Мистер Гибсон осознал подоплеку этих слов, равно как и то, что у него нет способов изменить положение, являвшееся следствием его собственного поступка. Лучше не говорить всю правду до конца — так будет легче им обоим. Поэтому он просто поцеловал ее и произнес:
— Ну, вот и хорошо! Теперь я оставлю тебя с легким сердцем, — право же, я и так задержался за всеми этими пересудами. Ступай прогуляйся — если хочешь, пригласи с собой Синтию. А мне пора. До свидания, малышка моя.

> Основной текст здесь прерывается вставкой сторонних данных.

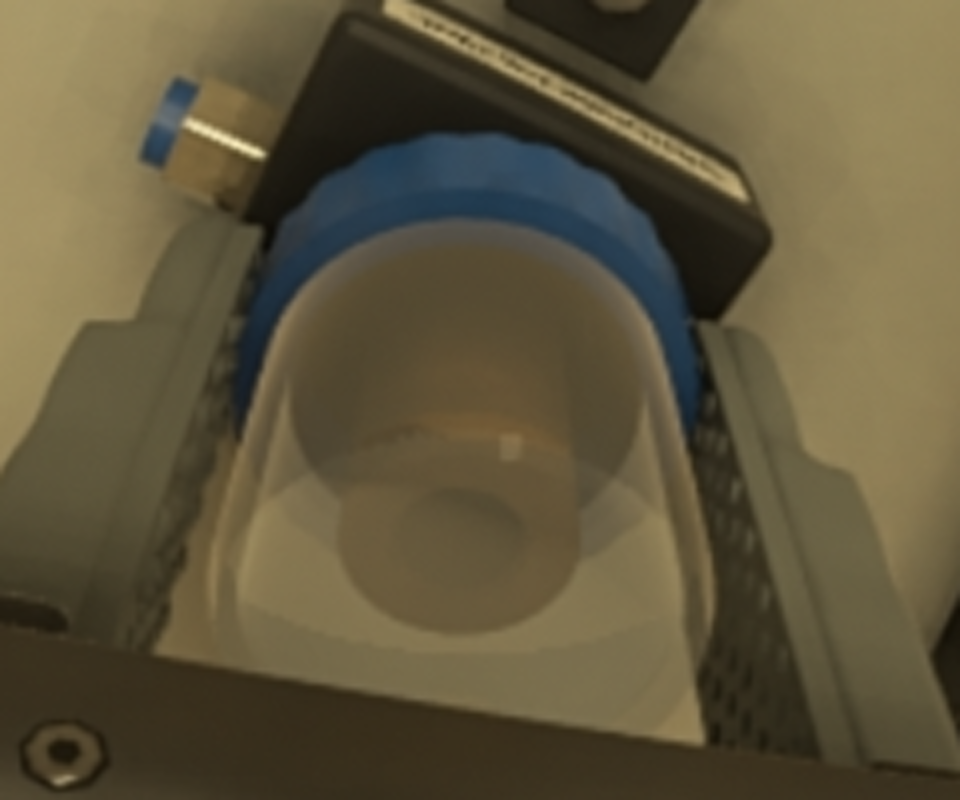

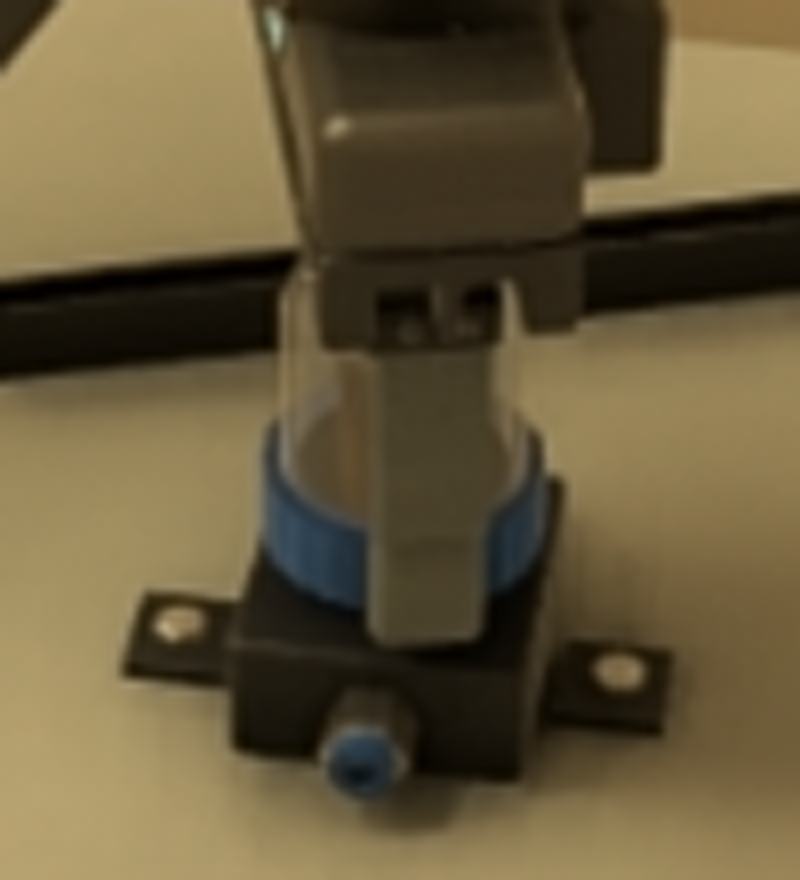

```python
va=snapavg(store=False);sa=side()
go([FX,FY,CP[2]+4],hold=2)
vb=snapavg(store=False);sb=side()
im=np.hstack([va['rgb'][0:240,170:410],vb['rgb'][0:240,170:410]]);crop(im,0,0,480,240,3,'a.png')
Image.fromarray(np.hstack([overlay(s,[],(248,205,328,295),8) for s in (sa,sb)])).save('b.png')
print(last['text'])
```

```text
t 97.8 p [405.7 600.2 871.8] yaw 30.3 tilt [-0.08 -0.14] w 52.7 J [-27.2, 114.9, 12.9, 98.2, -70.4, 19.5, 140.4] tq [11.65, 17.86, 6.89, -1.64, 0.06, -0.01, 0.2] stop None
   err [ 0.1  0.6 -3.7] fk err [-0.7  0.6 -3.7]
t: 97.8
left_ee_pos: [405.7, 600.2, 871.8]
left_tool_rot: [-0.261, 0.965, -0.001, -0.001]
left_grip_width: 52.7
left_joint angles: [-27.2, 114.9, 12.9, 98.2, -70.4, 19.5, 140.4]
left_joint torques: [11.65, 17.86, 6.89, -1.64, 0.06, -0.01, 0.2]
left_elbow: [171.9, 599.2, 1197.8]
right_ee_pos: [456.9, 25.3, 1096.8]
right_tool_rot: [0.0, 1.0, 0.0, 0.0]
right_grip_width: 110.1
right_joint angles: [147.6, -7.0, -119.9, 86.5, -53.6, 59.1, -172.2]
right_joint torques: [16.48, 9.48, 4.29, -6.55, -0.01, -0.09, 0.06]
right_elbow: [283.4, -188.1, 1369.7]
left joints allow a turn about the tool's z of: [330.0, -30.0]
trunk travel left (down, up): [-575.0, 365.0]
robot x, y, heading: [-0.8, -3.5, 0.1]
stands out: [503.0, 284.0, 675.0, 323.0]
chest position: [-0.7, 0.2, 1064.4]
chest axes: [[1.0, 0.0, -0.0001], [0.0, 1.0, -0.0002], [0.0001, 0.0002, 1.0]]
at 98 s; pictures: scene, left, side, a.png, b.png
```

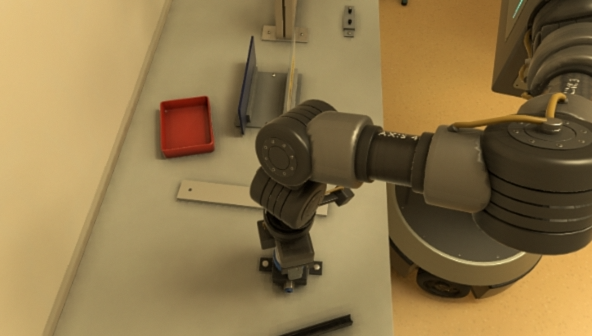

Эти незамысловатые слова помогли Молли взять себя в руки. Мистер Гибсон для того их и произнес, и в этом заключалась истинная доброта по отношению к дочери. И все же, уходя от нее, он ощутил острый укол боли, которую, однако, довольно быстро сумел приглушить, самозабвенно отдавшись чужим заботам и треволнениям.
Глава 37
Страстный порыв, и что из этого вышло
Честь и слава иметь собственного воздыхателя вскоре выпала и на долю Молли, впрочем эту честь несколько приуменьшило то, что человек, прибывший к ним с единственной целью — предложить ей руку и сердце, в итоге сделал предложение Синтии. Дело в том, что в Холлингфорд явился мистер Кокс, дабы осуществить свое намерение, о котором оповестил мистера Гибсона два года тому назад, а именно: убедить Молли выйти за него замуж сразу же после того, как он унаследует состояние дяди. Мистер Кокс был ныне весьма обеспеченным, хотя и по-прежнему огненно-рыжим молодым человеком. Он прибыл в трактир «Георг» с собственными лошадьми и собственным грумом — не то чтобы он собирался активно упражняться в верховой езде, просто ему представлялось, что такие явные признаки богатства помогут ему добиться цели; что касается личных своих достоинств, их он оценивал с приличествующей скромностью, а потому полагался прежде всего на внешние эффекты. Сам он весьма гордился своим постоянством; воистину, если учесть, что в последнее время долг, приязнь и ожидания удерживали его у постели хворого и дряхлого дядюшки и, соответственно, ему крайне редко удавалось бывать в свете и наслаждаться обществом юных дам, подобная преданность заслуживала высочайшей похвалы — по крайней мере, в его собственных глазах. Тронула она и мистера Гибсона, который счел долгом чести не чинить юноше никаких препятствий, хотя при этом и питал тайную надежду, что Молли не окажется совсем уж глупой гусынюшкой и не станет внимать речам юнца, который так и не сумел запомнить разницу между апофизой и эпифизом. Жене он о прошлом мистера Кокса счел нужным сообщить лишь то, что это его бывший ученик, который отринул (это звучало как «забросил») медицинскую профессию, поскольку пожилой дядюшка оставил ему достаточно средств для праздной жизни. Миссис Гибсон, которая не могла не ощущать, что до определенной степени утратила благорасположение мужа, почему-то взбрело в голову, что она сможет вернуть себе доброе мнение супруга, если преуспеет в поисках жениха для своей падчерицы Молли. Она прекрасно помнила, что муж запретил ей предпринимать любые шаги в этом направлении, причем смысл его слов был совершенно определенным; однако смысл ее собственных слов настолько редко бывал определенным, а если и бывал, определенность эта была столь недолговечной, что то же самое она, ничтоже сумняшеся, приписывала и другим людям. В итоге мистера Кокса она встретила крайне приветливо и любезно.